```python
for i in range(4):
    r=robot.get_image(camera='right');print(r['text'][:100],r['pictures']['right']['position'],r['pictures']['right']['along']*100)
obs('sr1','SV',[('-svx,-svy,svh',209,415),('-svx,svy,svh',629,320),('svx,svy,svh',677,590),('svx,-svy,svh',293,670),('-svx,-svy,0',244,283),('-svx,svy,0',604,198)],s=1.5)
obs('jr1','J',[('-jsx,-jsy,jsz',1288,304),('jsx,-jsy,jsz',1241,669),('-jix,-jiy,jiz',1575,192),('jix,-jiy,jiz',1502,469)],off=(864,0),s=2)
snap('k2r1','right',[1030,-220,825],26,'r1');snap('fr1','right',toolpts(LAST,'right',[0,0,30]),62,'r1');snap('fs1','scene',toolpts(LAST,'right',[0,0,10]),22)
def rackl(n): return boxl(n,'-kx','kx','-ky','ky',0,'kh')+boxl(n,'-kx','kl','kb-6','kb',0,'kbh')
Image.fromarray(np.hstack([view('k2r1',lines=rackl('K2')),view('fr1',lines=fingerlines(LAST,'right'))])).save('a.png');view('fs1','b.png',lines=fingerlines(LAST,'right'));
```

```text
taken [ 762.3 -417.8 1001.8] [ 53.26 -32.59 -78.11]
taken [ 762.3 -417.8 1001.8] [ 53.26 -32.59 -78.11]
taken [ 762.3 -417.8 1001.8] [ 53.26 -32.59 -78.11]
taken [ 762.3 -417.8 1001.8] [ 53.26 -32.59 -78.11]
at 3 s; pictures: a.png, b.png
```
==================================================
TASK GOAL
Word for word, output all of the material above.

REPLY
```python
for i in range(4):
    r=robot.get_image(camera='right');print(r['text'][:100],r['pictures']['right']['position'],r['pictures']['right']['along']*100)
obs('sr1','SV',[('-svx,-svy,svh',209,415),('-svx,svy,svh',629,320),('svx,svy,svh',677,590),('svx,-svy,svh',293,670),('-svx,-svy,0',244,283),('-svx,svy,0',604,198)],s=1.5)
obs('jr1','J',[('-jsx,-jsy,jsz',1288,304),('jsx,-jsy,jsz',1241,669),('-jix,-jiy,jiz',1575,192),('jix,-jiy,jiz',1502,469)],off=(864,0),s=2)
snap('k2r1','right',[1030,-220,825],26,'r1');snap('fr1','right',toolpts(LAST,'right',[0,0,30]),62,'r1');snap('fs1','scene',toolpts(LAST,'right',[0,0,10]),22)
def rackl(n): return boxl(n,'-kx','kx','-ky','ky',0,'kh')+boxl(n,'-kx','kl','kb-6','kb',0,'kbh')
Image.fromarray(np.hstack([view('k2r1',lines=rackl('K2')),view('fr1',lines=fingerlines(LAST,'right'))])).save('a.png');view('fs1','b.png',lines=fingerlines(LAST,'right'));
```

```text
taken [ 762.3 -417.8 1001.8] [ 53.26 -32.59 -78.11]
taken [ 762.3 -417.8 1001.8] [ 53.26 -32.59 -78.11]
taken [ 762.3 -417.8 1001.8] [ 53.26 -32.59 -78.11]
taken [ 762.3 -417.8 1001.8] [ 53.26 -32.59 -78.11]
at 3 s; pictures: a.png, b.png
```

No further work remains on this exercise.